Favored flier no longer

Richard Roesler Staff writer

OLYMPIA – As Tim Erwin allegedly saw it, former state senators never retire. They just fly, fly away.

State prosecutors on Thursday charged former Sen. Erwin with theft, saying from 2003 to 2005, he illegally claimed government discounts on 36 Alaska Airlines flights. The problem: Erwin, a one-term Bothell Republican, left office in 1994.

“He had an old, dog-eared, I’m-a-state-senator business card,” said Assistant Attorney General Scott Marlow. “Somebody finally questioned it, and the jig was up.”

On Aug. 17, 2005, according to legal documents, as Erwin was disembarking from a plane, the airline tried to present him with a bill for $14,367 in improper discounts. Erwin, the document says, at first denied it was him, then “attempted to speak in what appeared to be a foreign language and continued walking away.” He later agreed to repay the airline.
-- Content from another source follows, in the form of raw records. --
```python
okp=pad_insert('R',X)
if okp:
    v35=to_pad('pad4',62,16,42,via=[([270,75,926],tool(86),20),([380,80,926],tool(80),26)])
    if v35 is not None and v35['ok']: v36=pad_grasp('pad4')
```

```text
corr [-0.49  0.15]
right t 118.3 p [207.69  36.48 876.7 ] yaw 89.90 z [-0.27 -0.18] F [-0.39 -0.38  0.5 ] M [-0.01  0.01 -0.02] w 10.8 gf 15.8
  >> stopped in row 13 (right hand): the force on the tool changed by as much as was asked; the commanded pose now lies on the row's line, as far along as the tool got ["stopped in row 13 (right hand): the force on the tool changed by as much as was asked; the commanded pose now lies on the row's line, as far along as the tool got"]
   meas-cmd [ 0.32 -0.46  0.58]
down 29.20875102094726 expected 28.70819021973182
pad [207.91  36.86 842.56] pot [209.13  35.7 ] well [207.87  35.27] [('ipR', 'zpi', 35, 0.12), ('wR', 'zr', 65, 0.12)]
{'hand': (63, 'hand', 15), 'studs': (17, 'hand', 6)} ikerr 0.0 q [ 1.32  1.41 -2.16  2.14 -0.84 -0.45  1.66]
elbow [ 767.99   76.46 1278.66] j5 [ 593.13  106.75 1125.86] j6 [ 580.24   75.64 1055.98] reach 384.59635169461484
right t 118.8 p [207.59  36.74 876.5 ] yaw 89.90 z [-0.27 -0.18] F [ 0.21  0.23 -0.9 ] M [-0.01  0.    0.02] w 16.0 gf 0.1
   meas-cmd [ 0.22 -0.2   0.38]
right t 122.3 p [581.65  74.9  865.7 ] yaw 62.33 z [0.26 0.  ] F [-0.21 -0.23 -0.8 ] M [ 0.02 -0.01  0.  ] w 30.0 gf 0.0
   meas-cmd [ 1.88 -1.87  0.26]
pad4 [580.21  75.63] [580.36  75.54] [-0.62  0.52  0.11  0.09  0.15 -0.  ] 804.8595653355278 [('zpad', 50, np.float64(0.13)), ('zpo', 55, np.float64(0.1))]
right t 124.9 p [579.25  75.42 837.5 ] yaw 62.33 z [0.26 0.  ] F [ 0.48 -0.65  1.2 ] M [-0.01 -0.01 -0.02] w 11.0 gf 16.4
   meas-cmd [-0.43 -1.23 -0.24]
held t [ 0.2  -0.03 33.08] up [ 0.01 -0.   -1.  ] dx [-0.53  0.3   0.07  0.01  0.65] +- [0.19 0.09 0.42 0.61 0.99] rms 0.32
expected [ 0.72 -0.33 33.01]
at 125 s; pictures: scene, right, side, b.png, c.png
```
In a phone interview, Erwin heatedly denied scamming the airline, characterizing things as a billing dispute. He said he simply asked the ticket agent for the “V code.”
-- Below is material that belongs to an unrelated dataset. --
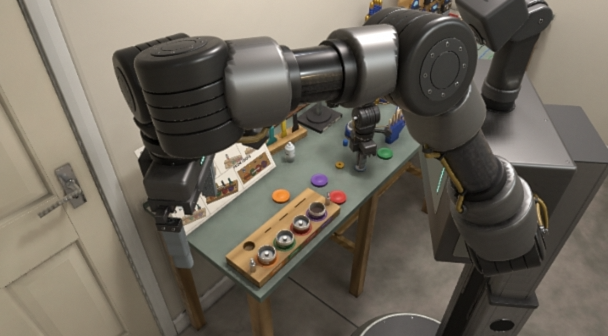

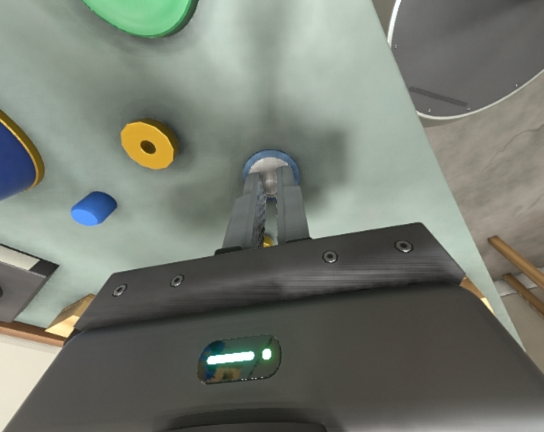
“It wasn’t like I said I was a senator,” he said. “I knew they had different codes.”

Only once, he said, did he show the business card. Asked why he sought a discount long after he left government, he declined comment.

“I’m not going to say anything more about that,” he said. “…They weren’t enforcing, weren’t asking for ID.”

He said he’s made five of the scheduled 18 payments.

As for denying his identity and feigning a foreign tongue, he said, “That’s totally ludicrous. That did not happen at all. … I don’t look anything like a foreigner anyway.”

Erwin now lives in California, where he works for the University of La Verne as the senior director of major gifts.